1.        One-way frame delay measurement

The source MEP sends a one-way delay measurement (1DM) frame, which carries the transmission time, to the target MEP. Upon receiving the 1DM frame, the target MEP records the reception time, and calculates and records the link transmission delay and jitter (delay variation) according to the transmission time and reception time. 1DM frames are multicast frames.

2.        Two-way frame delay measurement

The source MEP sends a delay measurement message (DMM), which carries the transmission time, to the target MEP. Upon receiving the DMM, the target MEP responds with a delay measurement reply (DMR), which carries the reception time and transmission time of the DMM and the transmission time of the DMR. Upon receiving the DMR, the source MEP records the DMR reception time, and calculates the link transmission delay and jitter according to the DMR reception time and DMM transmission time. DMM frames and DMR frames are multicast frames.

TST

The TST function tests the bit errors between two MEPs. The source MEP sends a TST frame, which carries the test pattern, such as pseudo random bit sequence (PRBS) or all-zero, to the target MEP. Upon receiving the TST frame, the target MEP determines the bit errors by calculating and comparing the content of the TST frame. TST frames are unicast frames.

Protocols and standards

·          IEEE 802.1ag, Virtual Bridged Local Area Networks Amendment 5: Connectivity Fault Management

·          ITU-T Y.1731, OAM functions and mechanisms for Ethernet based networks

CFD configuration task list

For CFD to work properly, design the network by performing the following tasks:

·          Grade the MDs in the entire network, and define the boundary of each MD

·          Assign a name for each MD. Make sure that the same MD has the same name on different devices.

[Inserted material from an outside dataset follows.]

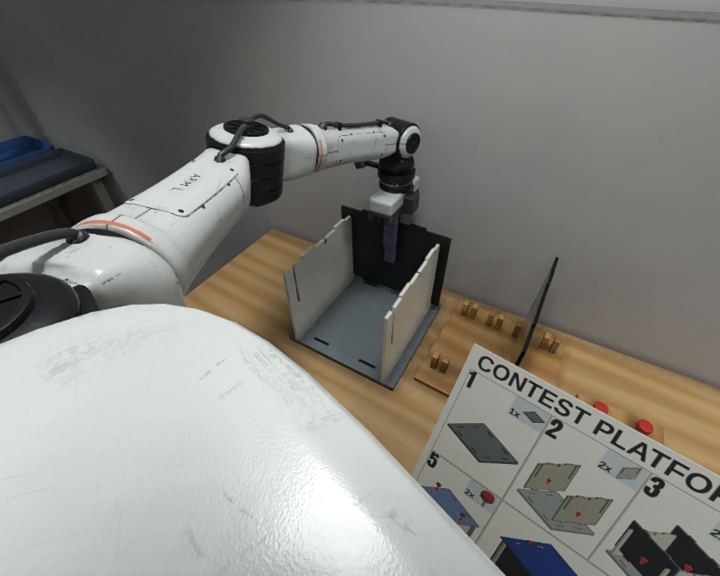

·          Define the MA in each MD according to the VLAN you want to monitor

·          Assign a name for each MA. Make sure that the same MA in the same MD has the same name on different devices.

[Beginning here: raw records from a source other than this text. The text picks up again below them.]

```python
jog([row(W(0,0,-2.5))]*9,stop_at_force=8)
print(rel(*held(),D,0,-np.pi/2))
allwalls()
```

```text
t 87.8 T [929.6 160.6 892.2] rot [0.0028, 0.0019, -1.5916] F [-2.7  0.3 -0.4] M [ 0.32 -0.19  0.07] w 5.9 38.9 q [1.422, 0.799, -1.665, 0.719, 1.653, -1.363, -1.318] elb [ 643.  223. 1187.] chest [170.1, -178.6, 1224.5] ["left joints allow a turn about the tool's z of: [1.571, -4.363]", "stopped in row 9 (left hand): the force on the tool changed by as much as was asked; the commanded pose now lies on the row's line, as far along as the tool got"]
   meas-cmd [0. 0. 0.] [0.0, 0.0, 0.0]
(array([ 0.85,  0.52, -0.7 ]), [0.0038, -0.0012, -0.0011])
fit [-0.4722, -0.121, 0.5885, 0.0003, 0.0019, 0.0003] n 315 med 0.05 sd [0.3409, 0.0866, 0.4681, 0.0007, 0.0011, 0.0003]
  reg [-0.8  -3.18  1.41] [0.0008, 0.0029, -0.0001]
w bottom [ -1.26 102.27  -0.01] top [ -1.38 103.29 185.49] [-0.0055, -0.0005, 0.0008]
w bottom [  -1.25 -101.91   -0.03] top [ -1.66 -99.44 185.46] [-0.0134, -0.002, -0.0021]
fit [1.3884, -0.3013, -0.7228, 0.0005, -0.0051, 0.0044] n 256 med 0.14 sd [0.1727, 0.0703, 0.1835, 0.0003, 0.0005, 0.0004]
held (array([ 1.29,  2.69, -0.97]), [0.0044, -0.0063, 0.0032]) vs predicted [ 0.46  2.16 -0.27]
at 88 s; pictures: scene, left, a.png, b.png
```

·          Determine the MEP list of each MA in each MD. Make sue that devices in the same MA maintain the same MEP list.

·          At the edges of MD and MA, MEPs should be designed at the device port. MIPs can be designed on devices or ports that are not at the edges.

Complete the following tasks to configure CFD:

Tasks			Remarks
Configuring basic CFD settings	Enabling CFD		Required
	Configuring the CFD protocol version		Optional
	Configuring service instances	Creating a service instance with the MD name	Required Perform either task
		Creating a service instance without the MD name
	Configuring MEPs		Required
	Configuring MIP generation rules		Required
Configuring CFD functions	Configuring CC on MEPs		Required
	Configuring LB on MEPs		Optional
	Configuring LT on MEPs		Optional
	Configuring AIS		Optional
	Configuring LM		Optional
	Configuring one-way DM		Optional
	Configuring two-way DM		Optional
	Configuring TST		Optional

 

NOTE: Typically, a port blocked by STP cannot receive or send CFD messages except in the following cases: ·      The port is configured as an outward-facing MEP. ·      The port is configured as a MIP or inward-facing MEP, which can still receive and send CFD messages except CCM messages.

 

Configuring basic CFD settings

Enabling CFD

Enable CFD on all concerned devices.

Follow these steps to enable CFD on a device:

To do...	Use the command...	Remarks
Enter system view	system-view	—
Enable CFD	cfd enable	Required CFD is disabled by default.

 

Configuring the CFD protocol version

Three CFD protocol versions are available: IEEE 802.1ag draft5.2 version, IEEE 802.1ag draft5.2 interim version, and IEEE 802.1ag standard version. Devices in a same MD must use the same CFD protocol version; otherwise, they cannot exchange CFD protocol packets.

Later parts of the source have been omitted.